The PASCAL VOC 2007 and MS COCO datasets are in 20 and 80 object categories, respectively. The PASCAL VOC 2007 dataset has about 5k trainval images and 5k test images. We use the 5k trainval images and 5k test images for training and 5k test images for validation. The MS COCO dataset has 80k images for training, 40k for validation, and 20k for testing. We used the 80k training set plus a 35k validation subset for training and a 5k validation subset for validation. We adopt Faster-RCNN [28] as our detection method and evaluate the average precision (AP) for PASCAL VOC 2007 and MS COCO. Moreover, ResNet-101 and MFFNet-101 are used as our backbone networks.

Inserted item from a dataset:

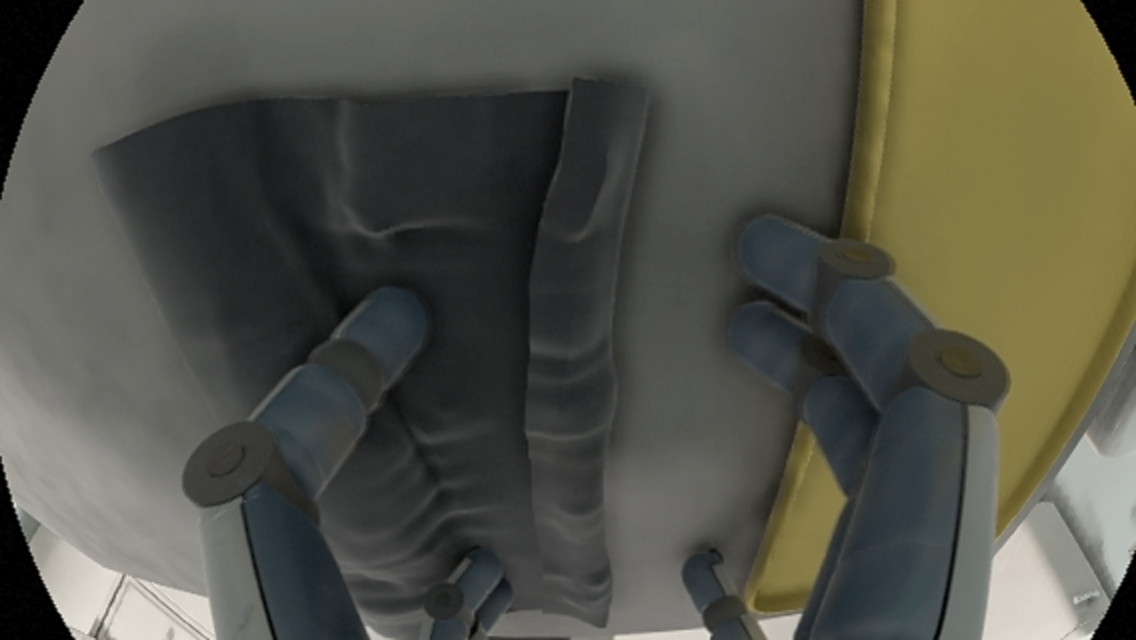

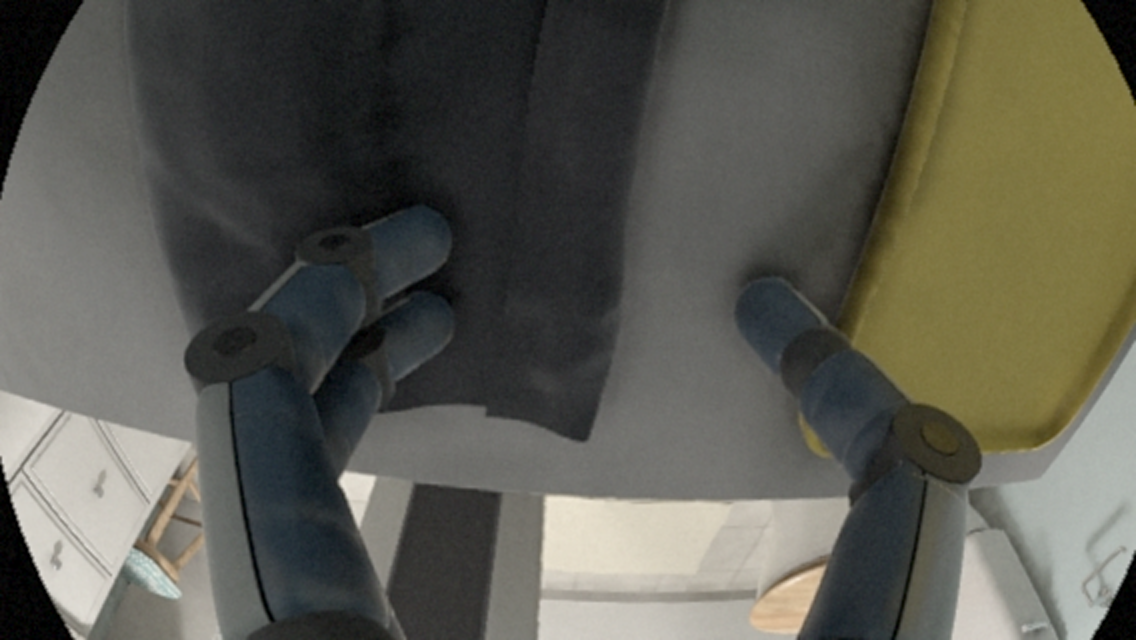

On the PASCAL VOC 2007 dataset, MFFNet-101 outperforms ResNet-101 by 1.4% on AP. On the MS COCO dataset, we improve ResNet-101 by 1.3%. Table 7 shows that MFFNet-101 has a little longer inference latency than ResNet-101 but is more accurate. For instance, on the PASCAL VOC 2007 dataset, we improve the ResNet-101 baseline by 1.4% for AP for only 1.6 ms of additional inference latency. On the MS COCO dataset, MFFNet-101 has an AP of 26.9%, which is 1.3% higher than the ResNet-101 baseline of 25.6% for only 3.2 ms of additional inference latency. These results demonstrate the general performance improvement of using MFF modules in object detection. Figure 9 shows detection examples generated by our proposed MFFNet-100 as backbone networks on UAV123 dataset. It can be seen that our method is able to detect target objects successfully regardless of their shapes, sizes, orientations, and appearances.

4. Conclusions

To address the multiscale recognition problem in the UAV visual perception, this paper establishes a new convolutional network architecture (MFFNet). In MFFNet, the MFF module is designed by employing multiple atrous convolutions at different rates with feature-selective learning ability. The MFF module is implemented via three operations: split module (SM), multiscale branch module (MBM), and fusion module (FM). In addition, MFF module can selectively generate channel-wise feature responses by emphasizing channel-wise dependencies. We further explore the effect of atrous rate on the multiscale representation ability of CNNs. Image classification results on CIFAR-100 and Tiny ImageNet datasets demonstrate that our proposed method achieves very competitive results on various benchmarks. Grad-CAM visualization results demonstrate that the MFFNet-based CAM results tend to focus on the whole object more than other baseline networks. That is, the MFFNet has a stronger multiscale representation ability, which can achieve better recognition accuracy in the UAV. Experimental results on PASCAL VOC 2007, MS COCO, and UAV123 datasets show that our proposed method achieves consistent performance gains in object detection, which is beneficial to expanding the application of UAV. We will further explore the effect of multiscale representation on image recognition results in future work.

Data Availability

The detailed mechanism model and model parameters of MFFNet are given in the article. The results are computed on the PyCharm software with the model and given parameters, while the relevant results are also given in the article.

Conflicts of Interest

The authors declare no conflicts of interest.

Acknowledgments

This work was supported by the National Major Science and Technology Projects of China (Grant no. 2019ZX04026001).